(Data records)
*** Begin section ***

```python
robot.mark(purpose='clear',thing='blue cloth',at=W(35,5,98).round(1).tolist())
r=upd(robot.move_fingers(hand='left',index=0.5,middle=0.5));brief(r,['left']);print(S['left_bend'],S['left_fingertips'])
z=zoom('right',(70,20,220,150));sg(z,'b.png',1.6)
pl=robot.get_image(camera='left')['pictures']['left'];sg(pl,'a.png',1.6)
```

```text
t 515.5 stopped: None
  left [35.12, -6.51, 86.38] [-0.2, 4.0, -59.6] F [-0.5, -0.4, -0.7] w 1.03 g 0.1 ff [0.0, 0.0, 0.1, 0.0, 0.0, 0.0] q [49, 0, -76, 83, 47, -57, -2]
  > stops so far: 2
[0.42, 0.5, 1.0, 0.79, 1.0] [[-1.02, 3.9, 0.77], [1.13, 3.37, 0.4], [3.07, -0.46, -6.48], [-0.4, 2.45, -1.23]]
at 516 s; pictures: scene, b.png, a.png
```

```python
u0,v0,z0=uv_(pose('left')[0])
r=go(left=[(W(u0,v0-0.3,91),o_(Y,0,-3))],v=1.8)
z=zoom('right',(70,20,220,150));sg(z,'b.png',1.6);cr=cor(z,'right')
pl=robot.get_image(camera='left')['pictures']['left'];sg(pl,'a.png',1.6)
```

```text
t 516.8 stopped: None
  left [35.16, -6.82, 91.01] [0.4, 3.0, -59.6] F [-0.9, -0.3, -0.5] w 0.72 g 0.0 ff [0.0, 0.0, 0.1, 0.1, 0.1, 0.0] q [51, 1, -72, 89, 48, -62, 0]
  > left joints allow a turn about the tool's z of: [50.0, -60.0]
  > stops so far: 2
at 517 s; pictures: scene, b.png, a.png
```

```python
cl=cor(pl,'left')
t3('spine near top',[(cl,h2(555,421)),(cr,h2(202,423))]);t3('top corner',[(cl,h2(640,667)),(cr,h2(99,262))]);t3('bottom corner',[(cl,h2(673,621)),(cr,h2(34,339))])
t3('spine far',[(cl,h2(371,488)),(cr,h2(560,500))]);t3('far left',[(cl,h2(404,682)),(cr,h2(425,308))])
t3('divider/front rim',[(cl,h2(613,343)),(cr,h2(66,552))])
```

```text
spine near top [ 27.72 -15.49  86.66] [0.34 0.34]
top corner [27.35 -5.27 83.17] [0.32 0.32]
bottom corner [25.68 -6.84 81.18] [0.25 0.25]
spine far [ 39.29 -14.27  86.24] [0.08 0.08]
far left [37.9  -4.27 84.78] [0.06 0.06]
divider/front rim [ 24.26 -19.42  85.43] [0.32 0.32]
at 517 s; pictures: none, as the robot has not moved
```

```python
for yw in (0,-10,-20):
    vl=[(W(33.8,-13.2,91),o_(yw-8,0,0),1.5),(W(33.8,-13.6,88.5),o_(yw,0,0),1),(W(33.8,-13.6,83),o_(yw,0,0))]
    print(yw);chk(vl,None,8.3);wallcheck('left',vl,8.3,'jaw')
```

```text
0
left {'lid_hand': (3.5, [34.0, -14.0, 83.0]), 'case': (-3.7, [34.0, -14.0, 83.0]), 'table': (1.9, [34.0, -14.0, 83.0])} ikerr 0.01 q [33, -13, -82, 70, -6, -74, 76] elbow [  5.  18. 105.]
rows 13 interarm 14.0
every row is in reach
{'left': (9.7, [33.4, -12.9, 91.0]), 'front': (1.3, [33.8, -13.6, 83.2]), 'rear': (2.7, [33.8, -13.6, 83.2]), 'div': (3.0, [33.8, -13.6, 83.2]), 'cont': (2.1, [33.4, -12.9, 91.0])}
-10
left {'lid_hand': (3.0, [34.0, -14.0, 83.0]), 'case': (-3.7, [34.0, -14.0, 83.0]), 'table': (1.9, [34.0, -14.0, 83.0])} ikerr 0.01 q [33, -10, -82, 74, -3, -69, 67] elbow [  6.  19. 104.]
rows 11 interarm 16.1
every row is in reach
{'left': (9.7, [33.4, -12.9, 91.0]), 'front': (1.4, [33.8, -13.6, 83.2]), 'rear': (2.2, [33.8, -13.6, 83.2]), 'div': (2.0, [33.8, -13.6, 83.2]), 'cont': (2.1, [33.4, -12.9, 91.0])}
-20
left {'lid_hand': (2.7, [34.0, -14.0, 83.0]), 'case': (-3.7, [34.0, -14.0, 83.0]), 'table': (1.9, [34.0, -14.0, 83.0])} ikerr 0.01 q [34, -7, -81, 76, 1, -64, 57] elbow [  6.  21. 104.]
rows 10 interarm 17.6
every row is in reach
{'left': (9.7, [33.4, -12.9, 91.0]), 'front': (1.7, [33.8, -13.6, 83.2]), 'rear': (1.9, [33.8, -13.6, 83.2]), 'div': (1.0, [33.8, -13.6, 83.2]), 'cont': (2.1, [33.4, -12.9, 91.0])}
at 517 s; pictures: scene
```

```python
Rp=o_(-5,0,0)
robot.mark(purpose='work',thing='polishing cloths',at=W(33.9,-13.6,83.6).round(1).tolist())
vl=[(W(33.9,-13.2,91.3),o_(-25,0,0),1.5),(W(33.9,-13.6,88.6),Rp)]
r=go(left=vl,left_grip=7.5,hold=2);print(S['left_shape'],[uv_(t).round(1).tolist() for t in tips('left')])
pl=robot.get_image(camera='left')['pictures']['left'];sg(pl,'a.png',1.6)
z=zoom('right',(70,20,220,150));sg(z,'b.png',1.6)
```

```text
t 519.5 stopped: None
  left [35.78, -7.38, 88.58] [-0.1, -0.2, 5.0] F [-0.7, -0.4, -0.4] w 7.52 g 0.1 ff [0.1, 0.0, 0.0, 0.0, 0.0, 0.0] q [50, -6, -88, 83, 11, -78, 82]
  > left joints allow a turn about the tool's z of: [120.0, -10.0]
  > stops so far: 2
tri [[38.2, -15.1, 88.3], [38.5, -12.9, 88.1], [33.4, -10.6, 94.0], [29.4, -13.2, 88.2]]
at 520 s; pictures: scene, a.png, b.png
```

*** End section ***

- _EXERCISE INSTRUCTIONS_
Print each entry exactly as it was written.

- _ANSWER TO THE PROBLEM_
```python
robot.mark(purpose='clear',thing='blue cloth',at=W(35,5,98).round(1).tolist())
r=upd(robot.move_fingers(hand='left',index=0.5,middle=0.5));brief(r,['left']);print(S['left_bend'],S['left_fingertips'])
z=zoom('right',(70,20,220,150));sg(z,'b.png',1.6)
pl=robot.get_image(camera='left')['pictures']['left'];sg(pl,'a.png',1.6)
```

```text
t 515.5 stopped: None
  left [35.12, -6.51, 86.38] [-0.2, 4.0, -59.6] F [-0.5, -0.4, -0.7] w 1.03 g 0.1 ff [0.0, 0.0, 0.1, 0.0, 0.0, 0.0] q [49, 0, -76, 83, 47, -57, -2]
  > stops so far: 2
[0.42, 0.5, 1.0, 0.79, 1.0] [[-1.02, 3.9, 0.77], [1.13, 3.37, 0.4], [3.07, -0.46, -6.48], [-0.4, 2.45, -1.23]]
at 516 s; pictures: scene, b.png, a.png
```

```python
u0,v0,z0=uv_(pose('left')[0])
r=go(left=[(W(u0,v0-0.3,91),o_(Y,0,-3))],v=1.8)
z=zoom('right',(70,20,220,150));sg(z,'b.png',1.6);cr=cor(z,'right')
pl=robot.get_image(camera='left')['pictures']['left'];sg(pl,'a.png',1.6)
```

```text
t 516.8 stopped: None
  left [35.16, -6.82, 91.01] [0.4, 3.0, -59.6] F [-0.9, -0.3, -0.5] w 0.72 g 0.0 ff [0.0, 0.0, 0.1, 0.1, 0.1, 0.0] q [51, 1, -72, 89, 48, -62, 0]
  > left joints allow a turn about the tool's z of: [50.0, -60.0]
  > stops so far: 2
at 517 s; pictures: scene, b.png, a.png
```

```python
cl=cor(pl,'left')
t3('spine near top',[(cl,h2(555,421)),(cr,h2(202,423))]);t3('top corner',[(cl,h2(640,667)),(cr,h2(99,262))]);t3('bottom corner',[(cl,h2(673,621)),(cr,h2(34,339))])
t3('spine far',[(cl,h2(371,488)),(cr,h2(560,500))]);t3('far left',[(cl,h2(404,682)),(cr,h2(425,308))])
t3('divider/front rim',[(cl,h2(613,343)),(cr,h2(66,552))])
```

```text
spine near top [ 27.72 -15.49  86.66] [0.34 0.34]
top corner [27.35 -5.27 83.17] [0.32 0.32]
bottom corner [25.68 -6.84 81.18] [0.25 0.25]
spine far [ 39.29 -14.27  86.24] [0.08 0.08]
far left [37.9  -4.27 84.78] [0.06 0.06]
divider/front rim [ 24.26 -19.42  85.43] [0.32 0.32]
at 517 s; pictures: none, as the robot has not moved
```

```python
for yw in (0,-10,-20):
    vl=[(W(33.8,-13.2,91),o_(yw-8,0,0),1.5),(W(33.8,-13.6,88.5),o_(yw,0,0),1),(W(33.8,-13.6,83),o_(yw,0,0))]
    print(yw);chk(vl,None,8.3);wallcheck('left',vl,8.3,'jaw')
```

```text
0
left {'lid_hand': (3.5, [34.0, -14.0, 83.0]), 'case': (-3.7, [34.0, -14.0, 83.0]), 'table': (1.9, [34.0, -14.0, 83.0])} ikerr 0.01 q [33, -13, -82, 70, -6, -74, 76] elbow [  5.  18. 105.]
rows 13 interarm 14.0
every row is in reach
{'left': (9.7, [33.4, -12.9, 91.0]), 'front': (1.3, [33.8, -13.6, 83.2]), 'rear': (2.7, [33.8, -13.6, 83.2]), 'div': (3.0, [33.8, -13.6, 83.2]), 'cont': (2.1, [33.4, -12.9, 91.0])}
-10
left {'lid_hand': (3.0, [34.0, -14.0, 83.0]), 'case': (-3.7, [34.0, -14.0, 83.0]), 'table': (1.9, [34.0, -14.0, 83.0])} ikerr 0.01 q [33, -10, -82, 74, -3, -69, 67] elbow [  6.  19. 104.]
rows 11 interarm 16.1
every row is in reach
{'left': (9.7, [33.4, -12.9, 91.0]), 'front': (1.4, [33.8, -13.6, 83.2]), 'rear': (2.2, [33.8, -13.6, 83.2]), 'div': (2.0, [33.8, -13.6, 83.2]), 'cont': (2.1, [33.4, -12.9, 91.0])}
-20
left {'lid_hand': (2.7, [34.0, -14.0, 83.0]), 'case': (-3.7, [34.0, -14.0, 83.0]), 'table': (1.9, [34.0, -14.0, 83.0])} ikerr 0.01 q [34, -7, -81, 76, 1, -64, 57] elbow [  6.  21. 104.]
rows 10 interarm 17.6
every row is in reach
{'left': (9.7, [33.4, -12.9, 91.0]), 'front': (1.7, [33.8, -13.6, 83.2]), 'rear': (1.9, [33.8, -13.6, 83.2]), 'div': (1.0, [33.8, -13.6, 83.2]), 'cont': (2.1, [33.4, -12.9, 91.0])}
at 517 s; pictures: scene
```

```python
Rp=o_(-5,0,0)
robot.mark(purpose='work',thing='polishing cloths',at=W(33.9,-13.6,83.6).round(1).tolist())
vl=[(W(33.9,-13.2,91.3),o_(-25,0,0),1.5),(W(33.9,-13.6,88.6),Rp)]
r=go(left=vl,left_grip=7.5,hold=2);print(S['left_shape'],[uv_(t).round(1).tolist() for t in tips('left')])
pl=robot.get_image(camera='left')['pictures']['left'];sg(pl,'a.png',1.6)
z=zoom('right',(70,20,220,150));sg(z,'b.png',1.6)
```

```text
t 519.5 stopped: None
  left [35.78, -7.38, 88.58] [-0.1, -0.2, 5.0] F [-0.7, -0.4, -0.4] w 7.52 g 0.1 ff [0.1, 0.0, 0.0, 0.0, 0.0, 0.0] q [50, -6, -88, 83, 11, -78, 82]
  > left joints allow a turn about the tool's z of: [120.0, -10.0]
  > stops so far: 2
tri [[38.2, -15.1, 88.3], [38.5, -12.9, 88.1], [33.4, -10.6, 94.0], [29.4, -13.2, 88.2]]
at 520 s; pictures: scene, a.png, b.png
```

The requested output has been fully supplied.